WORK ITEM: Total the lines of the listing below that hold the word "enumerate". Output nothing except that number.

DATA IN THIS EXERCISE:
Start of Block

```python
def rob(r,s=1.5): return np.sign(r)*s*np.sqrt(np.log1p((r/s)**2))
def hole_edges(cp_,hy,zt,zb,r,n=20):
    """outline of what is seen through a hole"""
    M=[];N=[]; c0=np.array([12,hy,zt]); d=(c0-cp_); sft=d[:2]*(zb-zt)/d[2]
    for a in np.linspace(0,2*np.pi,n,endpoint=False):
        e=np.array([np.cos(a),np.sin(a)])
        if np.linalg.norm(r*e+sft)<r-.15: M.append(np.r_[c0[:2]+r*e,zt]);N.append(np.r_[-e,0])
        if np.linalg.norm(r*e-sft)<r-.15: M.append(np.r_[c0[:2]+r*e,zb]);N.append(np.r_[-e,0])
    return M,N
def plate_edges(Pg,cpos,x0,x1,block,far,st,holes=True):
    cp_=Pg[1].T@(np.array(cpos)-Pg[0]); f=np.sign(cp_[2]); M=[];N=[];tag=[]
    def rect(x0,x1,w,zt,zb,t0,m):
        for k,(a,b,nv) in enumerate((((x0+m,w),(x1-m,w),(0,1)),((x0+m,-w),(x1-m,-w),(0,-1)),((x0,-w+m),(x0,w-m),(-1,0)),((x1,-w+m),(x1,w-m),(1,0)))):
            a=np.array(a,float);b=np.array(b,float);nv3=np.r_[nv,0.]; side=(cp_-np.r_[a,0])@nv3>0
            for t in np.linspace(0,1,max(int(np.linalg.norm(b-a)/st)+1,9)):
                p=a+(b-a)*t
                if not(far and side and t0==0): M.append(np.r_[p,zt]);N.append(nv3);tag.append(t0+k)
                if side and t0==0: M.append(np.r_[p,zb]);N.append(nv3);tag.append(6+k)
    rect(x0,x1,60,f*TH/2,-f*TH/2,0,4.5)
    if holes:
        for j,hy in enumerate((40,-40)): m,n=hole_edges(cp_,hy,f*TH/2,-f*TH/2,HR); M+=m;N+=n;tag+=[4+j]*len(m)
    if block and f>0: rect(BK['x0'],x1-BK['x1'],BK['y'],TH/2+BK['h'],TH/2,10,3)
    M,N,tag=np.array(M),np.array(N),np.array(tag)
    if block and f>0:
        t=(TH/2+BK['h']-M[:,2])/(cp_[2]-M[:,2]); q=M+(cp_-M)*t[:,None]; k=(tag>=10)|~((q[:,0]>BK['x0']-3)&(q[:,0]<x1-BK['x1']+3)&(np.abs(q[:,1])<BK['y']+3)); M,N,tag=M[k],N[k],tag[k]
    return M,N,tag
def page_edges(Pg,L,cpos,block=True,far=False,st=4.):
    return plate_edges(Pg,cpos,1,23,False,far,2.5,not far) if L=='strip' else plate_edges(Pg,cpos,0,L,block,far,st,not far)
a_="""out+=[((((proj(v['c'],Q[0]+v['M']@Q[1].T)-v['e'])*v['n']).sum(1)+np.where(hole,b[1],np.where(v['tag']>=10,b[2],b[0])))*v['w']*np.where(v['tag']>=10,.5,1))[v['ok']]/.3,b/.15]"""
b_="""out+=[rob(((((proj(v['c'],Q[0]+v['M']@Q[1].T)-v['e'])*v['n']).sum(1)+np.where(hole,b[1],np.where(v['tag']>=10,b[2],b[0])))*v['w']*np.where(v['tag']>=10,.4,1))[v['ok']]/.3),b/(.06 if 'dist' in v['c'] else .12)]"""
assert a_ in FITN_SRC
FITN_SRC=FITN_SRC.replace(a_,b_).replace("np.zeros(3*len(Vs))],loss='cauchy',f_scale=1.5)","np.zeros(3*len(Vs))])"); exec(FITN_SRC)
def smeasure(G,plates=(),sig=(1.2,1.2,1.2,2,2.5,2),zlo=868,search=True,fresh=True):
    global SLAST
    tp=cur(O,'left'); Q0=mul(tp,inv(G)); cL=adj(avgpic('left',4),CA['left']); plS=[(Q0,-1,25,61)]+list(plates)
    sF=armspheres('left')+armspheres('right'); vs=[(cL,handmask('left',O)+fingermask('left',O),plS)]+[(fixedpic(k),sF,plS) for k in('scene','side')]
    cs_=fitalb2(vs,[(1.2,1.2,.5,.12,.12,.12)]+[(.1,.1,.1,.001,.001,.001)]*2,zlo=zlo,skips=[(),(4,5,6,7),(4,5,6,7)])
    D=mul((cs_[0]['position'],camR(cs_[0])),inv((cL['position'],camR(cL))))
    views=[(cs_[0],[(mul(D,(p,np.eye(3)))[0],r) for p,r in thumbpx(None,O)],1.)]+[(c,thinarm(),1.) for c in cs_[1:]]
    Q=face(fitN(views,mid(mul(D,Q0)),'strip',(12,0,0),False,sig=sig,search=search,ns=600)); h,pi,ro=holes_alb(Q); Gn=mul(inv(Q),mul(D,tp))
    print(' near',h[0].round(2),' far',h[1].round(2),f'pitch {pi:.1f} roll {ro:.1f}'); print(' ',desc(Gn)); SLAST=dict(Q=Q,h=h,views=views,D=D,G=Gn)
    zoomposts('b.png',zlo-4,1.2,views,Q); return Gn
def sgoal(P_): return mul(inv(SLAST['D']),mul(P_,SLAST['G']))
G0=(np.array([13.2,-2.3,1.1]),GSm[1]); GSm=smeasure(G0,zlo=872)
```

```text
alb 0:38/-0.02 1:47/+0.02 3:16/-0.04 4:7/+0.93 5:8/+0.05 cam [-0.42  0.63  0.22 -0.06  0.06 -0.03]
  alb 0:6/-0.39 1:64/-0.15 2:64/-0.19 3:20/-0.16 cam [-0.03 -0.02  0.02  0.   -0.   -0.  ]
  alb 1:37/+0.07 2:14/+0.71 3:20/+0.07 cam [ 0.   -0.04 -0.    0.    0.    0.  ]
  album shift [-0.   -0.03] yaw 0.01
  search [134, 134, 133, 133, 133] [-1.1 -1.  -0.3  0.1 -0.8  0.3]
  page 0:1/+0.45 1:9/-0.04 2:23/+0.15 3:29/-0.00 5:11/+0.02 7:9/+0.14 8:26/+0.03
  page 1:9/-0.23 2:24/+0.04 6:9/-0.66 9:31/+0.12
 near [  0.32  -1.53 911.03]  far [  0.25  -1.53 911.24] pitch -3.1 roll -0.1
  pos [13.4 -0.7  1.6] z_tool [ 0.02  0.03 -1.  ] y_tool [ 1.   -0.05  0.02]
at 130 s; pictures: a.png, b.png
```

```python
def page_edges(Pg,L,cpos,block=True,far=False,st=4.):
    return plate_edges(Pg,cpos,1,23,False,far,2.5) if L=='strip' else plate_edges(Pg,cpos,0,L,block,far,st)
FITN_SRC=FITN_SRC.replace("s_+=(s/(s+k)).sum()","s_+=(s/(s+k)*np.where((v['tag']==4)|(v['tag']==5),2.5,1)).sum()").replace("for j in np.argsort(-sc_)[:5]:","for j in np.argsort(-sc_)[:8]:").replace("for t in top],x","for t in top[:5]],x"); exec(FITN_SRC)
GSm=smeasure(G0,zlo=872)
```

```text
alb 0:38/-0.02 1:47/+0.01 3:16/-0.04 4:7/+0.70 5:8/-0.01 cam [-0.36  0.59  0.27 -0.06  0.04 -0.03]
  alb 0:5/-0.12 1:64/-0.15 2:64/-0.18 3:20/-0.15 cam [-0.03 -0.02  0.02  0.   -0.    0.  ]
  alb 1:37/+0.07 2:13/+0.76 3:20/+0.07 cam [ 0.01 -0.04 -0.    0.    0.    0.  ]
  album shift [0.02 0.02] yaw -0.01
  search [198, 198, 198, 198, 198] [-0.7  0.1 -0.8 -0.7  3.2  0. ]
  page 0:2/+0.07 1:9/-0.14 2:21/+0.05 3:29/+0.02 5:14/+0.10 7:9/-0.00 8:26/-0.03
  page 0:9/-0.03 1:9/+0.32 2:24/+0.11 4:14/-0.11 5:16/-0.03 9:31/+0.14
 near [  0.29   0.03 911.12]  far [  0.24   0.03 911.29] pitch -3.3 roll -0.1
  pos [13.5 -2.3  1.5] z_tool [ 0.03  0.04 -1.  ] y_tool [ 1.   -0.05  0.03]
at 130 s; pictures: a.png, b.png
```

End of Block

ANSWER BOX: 2